Year: 2010

  • Might makes right in Sevenoaks

    That curate in Kent is standing by what he said – he’s not backing down just because a lot of boring politically correct rightsy types are pissed off. He’s got principle. He really thinks women should be submissive to men.

    Two weeks ago the curate delivered a controversial sermon at St Nicholas’s Church in Sevenoaks in which he triggered outrage by partly blaming the high divorce rate on women no longer submitting to their husbands…During yesterday’s sermon Mr Oden said he wished to make it clear that he did not believe women were “weaker intellectually” but that it was “an eternal principle that women are physically weaker than men”.

    Well, it’s not the case that all women are physically weaker than all men, of course, but leave that aside – even if that were the case, what would follow from that?

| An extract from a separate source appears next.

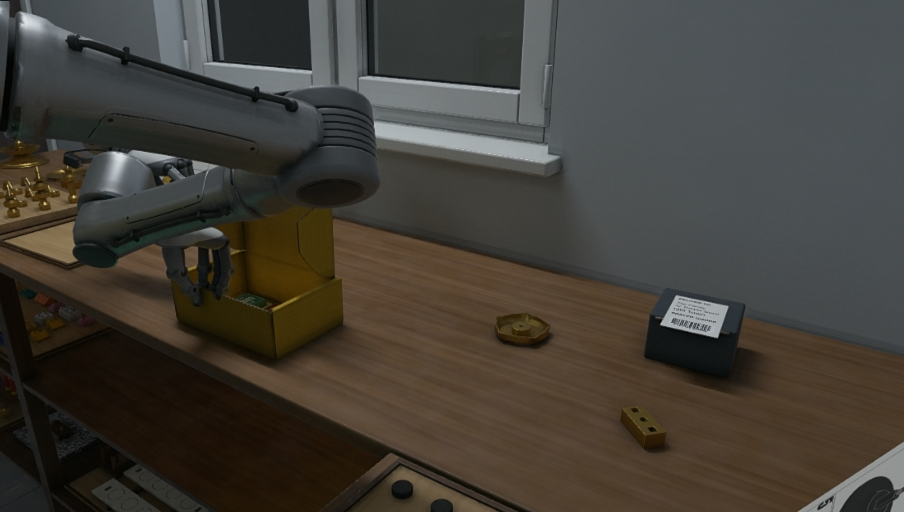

Is there an ‘eternal principle’ that physically stronger people should, morally speaking, be the boss of physically weaker people? Is that what follows from Mark Oden’s inaccurate claim? No. Nobody thinks that. In fact there’s a word for that thought, a pejorative word: that word is ‘bullying.’ There is of course a reality that physically stronger people often do boss people who are physically weaker, but that’s not a moral principle. On the contrary the fact that it’s not a moral principle is something that adults try to teach children, and that decent people try to teach bullies. It is odd that an Anglican curate would want to offer an argument from bullying in a sermon.

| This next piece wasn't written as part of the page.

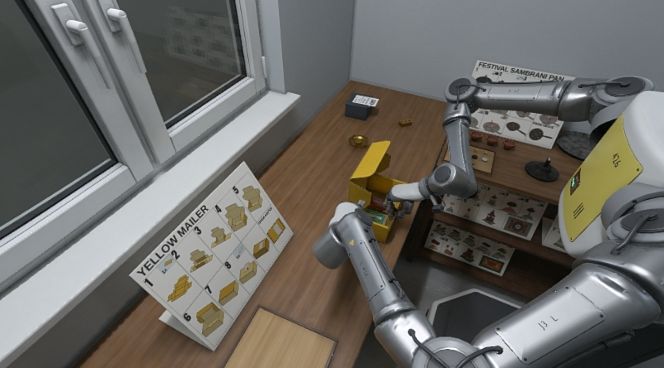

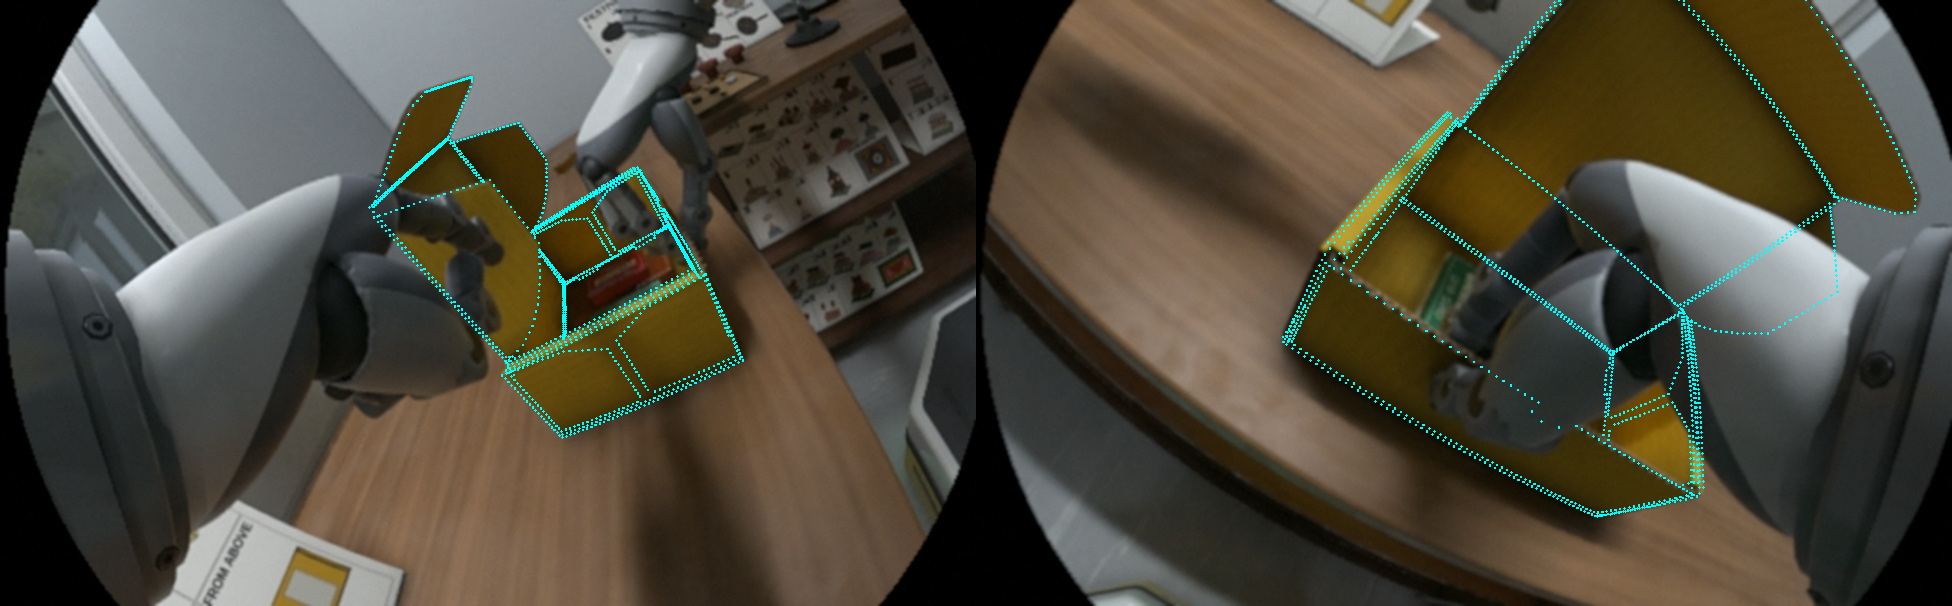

  • I am shocked, shocked, that there is child-rape going on in this establishment

    So the pope is doing the ostentatious hand-washing thing – though of course it would be impolite to murmur anything about Pontius Pilate.

    Pope Benedict XVI will today complete his interrogation of Ireland’s 24 bishops before pontificating on one of the most shocking clerical scandals of recent times: the extensive sexual abuse of children by Irish priests and the pervasive campaign to conceal it…The Pope has said he is “disturbed and distressed” by the abuse in Ireland and shares the “outrage, betrayal and shame” felt by the Irish people…Observers note that widespread abuse of children by priests is not unique to Ireland.

    To put it mildly. But what fewer observers seem to be noting is the absurdity of the pope’s display of shock-horror now. As I have mentioned before, the pope’s pretense of outrage now sits uneasily with that order he issued in 2001 when he was still just Joe Ratzinger.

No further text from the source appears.